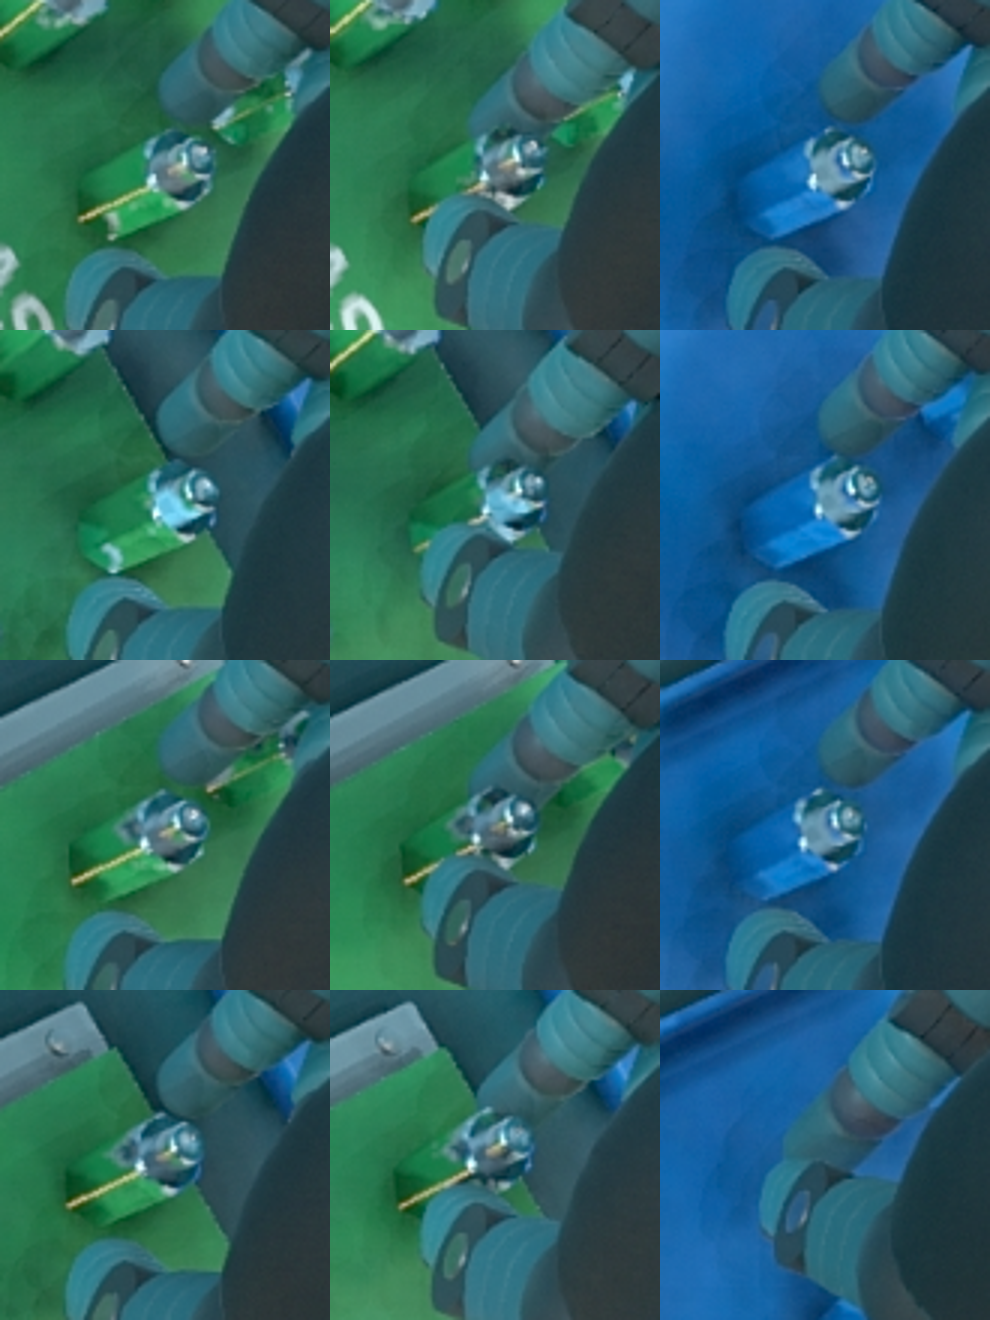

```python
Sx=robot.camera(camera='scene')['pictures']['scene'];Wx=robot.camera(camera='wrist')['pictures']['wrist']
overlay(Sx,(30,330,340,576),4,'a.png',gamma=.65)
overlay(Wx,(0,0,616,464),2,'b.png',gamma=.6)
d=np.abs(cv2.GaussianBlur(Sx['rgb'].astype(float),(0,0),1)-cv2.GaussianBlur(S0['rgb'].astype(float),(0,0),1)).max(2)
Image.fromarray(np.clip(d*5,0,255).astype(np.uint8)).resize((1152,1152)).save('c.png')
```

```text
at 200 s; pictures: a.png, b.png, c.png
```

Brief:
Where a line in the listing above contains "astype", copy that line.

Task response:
d=np.abs(cv2.GaussianBlur(Sx['rgb'].astype(float),(0,0),1)-cv2.GaussianBlur(S0['rgb'].astype(float),(0,0),1)).max(2)
Image.fromarray(np.clip(d*5,0,255).astype(np.uint8)).resize((1152,1152)).save('c.png')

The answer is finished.